Question

What amino acid sequence is coded by the following mRNA base sequence? CUU-AUG-GCU-UGG-CCC-UAA

Short answer

Leucine, Methionine, Alanine, Tryptophan, Proline.

Step-by-step solution

Determine the Codons

Break the mRNA base sequence into codons (groups of three nucleotides). The given sequence is CUU-AUG-GCU-UGG-CCC-UAA, so the codons are: CUU, AUG, GCU, UGG, CCC, and UAA.

Find the Amino Acid for Each Codon

Use the genetic code chart to identify the amino acid corresponding to each mRNA codon: - CUU codes for Leucine (Leu) - AUG codes for Methionine (Met) — this is also the start codon - GCU codes for Alanine (Ala) - UGG codes for Tryptophan (Trp) - CCC codes for Proline (Pro) - UAA is a stop codon, which signals the termination of translation.

Translate Codons to Amino Acid Sequence

Translate the sequence of codons into an amino acid sequence, ignoring the stop codon since it marks the end of translation. The amino acid sequence is: Leucine, Methionine, Alanine, Tryptophan, Proline.

Key concepts

Genetic Code

The genetic code is an essential system that allows cells to translate mRNA sequences into proteins. It is the set of rules used by living cells to convert the triplet nucleotides of mRNA, known as codons, into specific amino acids.
This code is nearly universal among all organisms, meaning the same codon sequences tend to specify the same amino acids. This universality underlines the theory of a common evolutionary origin for all life on Earth.

• Each set of three nucleotides in mRNA corresponds to one codon.
• There are 64 codons in total, and they encode 20 different amino acids.
  
• Some codons serve specific functions, such as starting or stopping protein synthesis.
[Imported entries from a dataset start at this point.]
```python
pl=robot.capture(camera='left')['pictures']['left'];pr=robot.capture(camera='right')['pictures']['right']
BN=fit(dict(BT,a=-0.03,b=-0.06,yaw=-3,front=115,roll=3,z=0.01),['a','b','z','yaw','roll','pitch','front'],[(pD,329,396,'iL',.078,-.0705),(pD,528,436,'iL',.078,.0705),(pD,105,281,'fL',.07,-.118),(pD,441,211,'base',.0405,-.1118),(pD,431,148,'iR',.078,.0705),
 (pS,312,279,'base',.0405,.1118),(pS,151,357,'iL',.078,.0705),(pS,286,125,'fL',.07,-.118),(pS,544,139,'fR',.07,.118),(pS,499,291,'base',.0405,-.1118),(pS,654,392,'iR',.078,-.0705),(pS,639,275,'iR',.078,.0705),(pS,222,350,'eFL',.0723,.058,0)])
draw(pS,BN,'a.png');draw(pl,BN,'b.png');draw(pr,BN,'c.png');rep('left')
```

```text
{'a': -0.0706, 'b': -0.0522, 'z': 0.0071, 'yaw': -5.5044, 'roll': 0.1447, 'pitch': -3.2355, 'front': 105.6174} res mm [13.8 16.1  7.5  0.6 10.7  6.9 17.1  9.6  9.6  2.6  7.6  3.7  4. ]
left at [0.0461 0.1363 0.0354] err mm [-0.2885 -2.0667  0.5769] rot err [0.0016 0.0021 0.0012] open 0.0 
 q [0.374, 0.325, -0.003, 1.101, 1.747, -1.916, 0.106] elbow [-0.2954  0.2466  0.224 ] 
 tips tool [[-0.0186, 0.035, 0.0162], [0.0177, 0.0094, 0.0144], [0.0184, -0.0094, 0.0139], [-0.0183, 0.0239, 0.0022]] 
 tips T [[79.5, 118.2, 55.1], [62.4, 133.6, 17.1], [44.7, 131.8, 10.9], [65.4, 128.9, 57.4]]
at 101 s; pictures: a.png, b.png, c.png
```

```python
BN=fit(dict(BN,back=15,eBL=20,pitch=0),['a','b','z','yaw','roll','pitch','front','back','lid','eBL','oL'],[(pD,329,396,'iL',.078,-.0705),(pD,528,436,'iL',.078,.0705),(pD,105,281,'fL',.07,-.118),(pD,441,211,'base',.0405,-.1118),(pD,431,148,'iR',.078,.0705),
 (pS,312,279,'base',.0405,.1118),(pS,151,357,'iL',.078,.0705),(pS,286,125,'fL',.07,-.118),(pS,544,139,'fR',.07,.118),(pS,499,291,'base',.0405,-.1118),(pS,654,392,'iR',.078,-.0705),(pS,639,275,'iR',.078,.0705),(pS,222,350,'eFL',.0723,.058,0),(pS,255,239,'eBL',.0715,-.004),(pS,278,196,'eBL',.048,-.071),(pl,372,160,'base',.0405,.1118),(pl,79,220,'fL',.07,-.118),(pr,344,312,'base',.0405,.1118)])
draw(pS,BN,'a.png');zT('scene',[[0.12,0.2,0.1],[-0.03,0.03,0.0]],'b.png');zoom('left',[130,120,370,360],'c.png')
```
Breaking down the genetic code helps scientists understand how genes dictate the synthesis of proteins, the workhorses of the cell.

Codon Recognition

Codon recognition is a key step in protein synthesis where the ribosome identifies the three-nucleotide sequence in an mRNA molecule and matches it with the appropriate amino acid. Each codon is recognized by a specific molecule called tRNA, or transfer RNA, which carries the corresponding amino acid.
During translation, the mRNA is read in a 5' to 3' direction. The ribosome facilitates the base pairing between the mRNA codon and the tRNA anticodon, ensuring the correct amino acid is added to the growing polypeptide chain.

• The ribosome reads mRNA codons sequentially, one at a time.
• Correct recognition is crucial because even a single error can lead to a faulty protein.
• An AUG codon serves as the start signal for protein synthesis.

Through precise codon recognition, the cellular machinery ensures the accurate translation of a protein's blueprint.

Amino Acid Sequence

The amino acid sequence refers to the specific order of amino acids in a protein. This sequence determines the protein's structure and function, and is directly encoded by the sequence of codons in the mRNA.
The order of amino acids is crucial because it determines how a protein will fold into its three-dimensional shape. The interaction between amino acids causes the protein to take on a specific structure which is essential for its activity.

• Proteins can consist of hundreds or even thousands of amino acids.
• Each protein performs distinct functions, from catalyzing reactions to providing structural support.
  
• Mutations in the mRNA sequence can alter the amino acid sequence, potentially leading to diseases.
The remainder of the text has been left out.